Assault On
Moncada Barracks
After Batista took the power by a
military coup on 10 March 1952, Fidel Castro and his group began
to train young men that were aware of the absence of a political
force to face and to overthrow the tyranny of Batista by taking
part in the armed struggle against what they perceived to be an
illegitimate government. They used the campus of the University
of Havana and the other firing ranges in Havana (for example,
Quinta de los Molinos) and disguised themselves as businessmen
interested in clay pigeon shooting and hunting.

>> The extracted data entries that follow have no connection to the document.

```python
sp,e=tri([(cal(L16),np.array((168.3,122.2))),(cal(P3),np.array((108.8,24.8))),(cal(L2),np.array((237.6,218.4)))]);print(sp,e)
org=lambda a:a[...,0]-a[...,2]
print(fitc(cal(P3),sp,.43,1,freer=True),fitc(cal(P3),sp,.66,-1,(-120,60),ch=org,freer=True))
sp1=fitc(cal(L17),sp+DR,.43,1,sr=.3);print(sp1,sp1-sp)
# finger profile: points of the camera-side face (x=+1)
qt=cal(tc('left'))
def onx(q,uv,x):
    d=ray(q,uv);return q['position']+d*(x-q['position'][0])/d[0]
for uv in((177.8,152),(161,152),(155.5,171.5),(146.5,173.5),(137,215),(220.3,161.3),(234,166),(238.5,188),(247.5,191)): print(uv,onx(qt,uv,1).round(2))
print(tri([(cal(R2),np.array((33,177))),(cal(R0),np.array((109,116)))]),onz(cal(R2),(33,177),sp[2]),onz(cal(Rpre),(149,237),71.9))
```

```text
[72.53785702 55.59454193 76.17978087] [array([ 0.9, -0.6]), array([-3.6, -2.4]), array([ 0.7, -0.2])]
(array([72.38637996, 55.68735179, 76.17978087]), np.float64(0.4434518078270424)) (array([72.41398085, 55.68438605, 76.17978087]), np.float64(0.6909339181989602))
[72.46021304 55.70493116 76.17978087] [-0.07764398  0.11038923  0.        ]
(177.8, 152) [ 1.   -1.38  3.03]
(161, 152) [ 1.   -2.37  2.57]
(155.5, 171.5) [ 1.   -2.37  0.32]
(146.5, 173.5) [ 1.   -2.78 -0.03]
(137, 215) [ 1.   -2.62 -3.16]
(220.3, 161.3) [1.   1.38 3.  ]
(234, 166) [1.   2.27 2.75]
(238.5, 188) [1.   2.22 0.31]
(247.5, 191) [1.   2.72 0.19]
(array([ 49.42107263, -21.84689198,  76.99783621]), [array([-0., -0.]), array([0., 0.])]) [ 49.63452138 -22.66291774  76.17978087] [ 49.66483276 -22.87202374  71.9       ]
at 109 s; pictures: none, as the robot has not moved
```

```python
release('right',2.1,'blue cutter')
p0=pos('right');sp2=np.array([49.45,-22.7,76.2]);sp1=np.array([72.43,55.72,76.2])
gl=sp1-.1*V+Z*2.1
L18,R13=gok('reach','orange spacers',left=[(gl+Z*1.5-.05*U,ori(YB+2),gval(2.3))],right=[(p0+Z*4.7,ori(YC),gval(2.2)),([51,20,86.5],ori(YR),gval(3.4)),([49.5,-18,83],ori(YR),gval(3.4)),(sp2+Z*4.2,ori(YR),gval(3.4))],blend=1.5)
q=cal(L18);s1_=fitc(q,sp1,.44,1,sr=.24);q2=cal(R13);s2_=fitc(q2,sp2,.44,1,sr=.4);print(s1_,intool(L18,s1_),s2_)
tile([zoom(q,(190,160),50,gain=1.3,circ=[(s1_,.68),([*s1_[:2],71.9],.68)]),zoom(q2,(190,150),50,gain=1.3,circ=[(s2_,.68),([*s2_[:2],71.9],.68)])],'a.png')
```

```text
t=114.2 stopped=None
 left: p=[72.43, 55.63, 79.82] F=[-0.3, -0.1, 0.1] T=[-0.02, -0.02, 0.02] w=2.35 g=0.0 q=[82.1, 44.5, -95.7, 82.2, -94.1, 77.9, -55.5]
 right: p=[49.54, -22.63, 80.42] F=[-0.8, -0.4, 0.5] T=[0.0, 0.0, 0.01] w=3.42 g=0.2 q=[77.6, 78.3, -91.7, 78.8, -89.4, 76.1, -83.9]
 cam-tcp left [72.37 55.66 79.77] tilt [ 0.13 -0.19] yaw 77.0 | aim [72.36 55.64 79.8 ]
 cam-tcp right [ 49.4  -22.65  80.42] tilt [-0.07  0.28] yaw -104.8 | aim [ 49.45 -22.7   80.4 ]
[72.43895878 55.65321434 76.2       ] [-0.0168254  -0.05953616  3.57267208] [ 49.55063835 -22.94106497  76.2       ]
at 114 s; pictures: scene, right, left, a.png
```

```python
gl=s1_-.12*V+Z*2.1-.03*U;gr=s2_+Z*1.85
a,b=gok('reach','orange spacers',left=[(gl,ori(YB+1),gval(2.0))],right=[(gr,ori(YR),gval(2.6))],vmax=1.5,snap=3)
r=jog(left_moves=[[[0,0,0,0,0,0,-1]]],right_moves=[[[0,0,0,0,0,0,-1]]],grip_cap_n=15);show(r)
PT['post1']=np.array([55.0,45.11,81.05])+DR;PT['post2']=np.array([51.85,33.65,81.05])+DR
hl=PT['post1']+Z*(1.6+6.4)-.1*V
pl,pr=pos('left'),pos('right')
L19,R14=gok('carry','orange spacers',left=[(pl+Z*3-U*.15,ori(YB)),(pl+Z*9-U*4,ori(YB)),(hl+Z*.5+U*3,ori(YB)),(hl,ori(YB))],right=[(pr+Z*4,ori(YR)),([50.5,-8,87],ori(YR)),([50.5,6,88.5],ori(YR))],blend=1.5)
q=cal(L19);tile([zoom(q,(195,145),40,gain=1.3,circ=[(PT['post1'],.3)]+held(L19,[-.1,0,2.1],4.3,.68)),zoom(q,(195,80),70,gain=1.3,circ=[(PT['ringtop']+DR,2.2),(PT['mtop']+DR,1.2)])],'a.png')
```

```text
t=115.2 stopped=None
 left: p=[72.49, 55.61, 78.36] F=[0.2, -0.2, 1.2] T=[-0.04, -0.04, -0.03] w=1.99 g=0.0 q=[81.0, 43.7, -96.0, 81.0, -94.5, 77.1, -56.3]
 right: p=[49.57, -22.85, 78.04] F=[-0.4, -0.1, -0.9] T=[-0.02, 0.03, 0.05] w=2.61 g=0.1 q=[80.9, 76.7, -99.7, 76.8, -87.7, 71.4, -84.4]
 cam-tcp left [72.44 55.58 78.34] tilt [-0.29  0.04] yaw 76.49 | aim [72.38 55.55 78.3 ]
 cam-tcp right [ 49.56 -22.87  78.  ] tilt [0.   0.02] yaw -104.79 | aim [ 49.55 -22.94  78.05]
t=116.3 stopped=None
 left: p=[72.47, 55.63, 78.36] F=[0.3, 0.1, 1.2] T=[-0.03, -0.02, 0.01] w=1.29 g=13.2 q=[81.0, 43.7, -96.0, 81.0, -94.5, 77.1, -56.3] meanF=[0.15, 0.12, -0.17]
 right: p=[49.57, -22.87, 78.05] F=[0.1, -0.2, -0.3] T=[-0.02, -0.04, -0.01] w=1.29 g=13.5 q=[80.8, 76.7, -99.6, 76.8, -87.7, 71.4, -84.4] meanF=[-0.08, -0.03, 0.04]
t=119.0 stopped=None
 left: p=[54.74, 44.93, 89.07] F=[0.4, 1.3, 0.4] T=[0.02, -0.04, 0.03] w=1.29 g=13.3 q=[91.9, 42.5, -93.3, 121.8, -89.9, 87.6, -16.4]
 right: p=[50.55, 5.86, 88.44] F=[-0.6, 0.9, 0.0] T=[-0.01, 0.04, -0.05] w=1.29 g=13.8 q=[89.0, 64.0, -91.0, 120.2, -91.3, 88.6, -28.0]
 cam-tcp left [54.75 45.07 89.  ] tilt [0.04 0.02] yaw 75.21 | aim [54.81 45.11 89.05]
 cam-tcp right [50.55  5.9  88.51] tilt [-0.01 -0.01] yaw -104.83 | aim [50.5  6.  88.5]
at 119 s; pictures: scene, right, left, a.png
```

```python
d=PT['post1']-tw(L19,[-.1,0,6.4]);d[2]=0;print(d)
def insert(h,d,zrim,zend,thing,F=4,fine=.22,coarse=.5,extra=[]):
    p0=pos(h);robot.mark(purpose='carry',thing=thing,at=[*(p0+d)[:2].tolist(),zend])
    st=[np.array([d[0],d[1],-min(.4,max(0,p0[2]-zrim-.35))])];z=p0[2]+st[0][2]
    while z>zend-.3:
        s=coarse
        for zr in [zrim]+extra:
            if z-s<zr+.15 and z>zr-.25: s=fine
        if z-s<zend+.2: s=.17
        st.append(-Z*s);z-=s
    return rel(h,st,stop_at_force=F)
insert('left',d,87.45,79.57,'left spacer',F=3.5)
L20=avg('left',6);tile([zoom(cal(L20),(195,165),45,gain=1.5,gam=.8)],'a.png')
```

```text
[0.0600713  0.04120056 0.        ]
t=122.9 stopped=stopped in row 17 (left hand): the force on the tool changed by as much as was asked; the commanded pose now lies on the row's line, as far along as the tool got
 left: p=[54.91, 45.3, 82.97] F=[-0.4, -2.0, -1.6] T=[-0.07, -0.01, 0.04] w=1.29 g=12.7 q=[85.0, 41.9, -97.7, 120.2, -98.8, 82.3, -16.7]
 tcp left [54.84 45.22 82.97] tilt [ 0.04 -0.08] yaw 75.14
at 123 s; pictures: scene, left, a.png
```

Fidel Castro who was seeking an
opportunity to deal a blow to the military force of Baptista and
to spark a national uprising against the regime, decided to
carry out an assault to the Moncada barracks, the well-fortified
fortress in Santiago de Cuba, where support for the clandestine
movement against the government was strongest. The plan was
elaborated in secret at all. Besides Fidel Castro, the military
leader, it was known only by Abel Santamaría, the civil leader,
and Renato Guitart. The rebels learned what the objective was,
when they gathered at the farm in Siboney the night before the
attack.
The rebels were preferably young
people (the average age was 26, the same as that of Fidel
Castro), mostly Orthodox Party members or sympathizers,
unaware to all personal ambition, and not infected for bad
habits of the traditional politics. They were recruited from the
lower middle class and working class: workers, peasants,
employees, students, modest professionals. Only four of the 160
rebels were university graduates, and most had only a primary
education. Castro avoided recruiting among intellectuals that
were more apt to challenge his ideas. The uniforms that were
necessary to attire the rebels, were obtained from the laundry
of a military hospital by one of its workers in exchange for
$200; consequently, they were mostly blue uniforms. In the
majority the weapons consisted of shotguns, rifles, and handguns
of various old models. Weapons, uniforms, and all necessary
resources for the fight were obtained without forcing the
wealthy people to contribute.
The plan was not so complicated: the
barracks would be taken by storm, so that seizing of the weapons
stored in the building and spreading false messages by using the
communication equipment of the army to confuse the soldiers of
Batista, would be possible. The captured weapons would be handed
out throughout city to use them in the armed actions in the
future. In the meantime, Santiago's radio station would be
secured to mobilize the public against the Batista government by
broadcasting the speeches of Eduardo Chibás. Eduardo Chibás was
a chief political figure of the prerevolutionary Cuba, guide,
and source of the inspiration for the Cuban youth of the time,
and founder of the Cuban People’s Party that militated Fidel
Castro. A Manifesto del Moncada, written by the young poet Raúl
Gómez García under Fidel Castro’s orientation was also ready to
be read to the folk at the radio.
The date of the attack was
specifically chosen because the carnival in Santiago de Cuba is
traditionally held every year on July 25. People from different
parts of the region attend on that day, so that the presence of
so many young persons from other counties would not attract any
attention.
On the other hand, two days before
the assault on the Moncada Barracks, the Military Intelligence
Service (SIM) of the dictator Batista had informed Colonel
Chaviano, head of the barracks, that an attack on it was being
prepared, but the date was not known according to the
information obtained by an informer. Thus, the defense of the
garrison was reinforced before July 26 by increasing the number
of the soldiers. Chaviano was not at the barracks when the
attack occurred, but at the carnivals in Santiago de Cuba, and
he arrived at the barracks in the middle of the attack.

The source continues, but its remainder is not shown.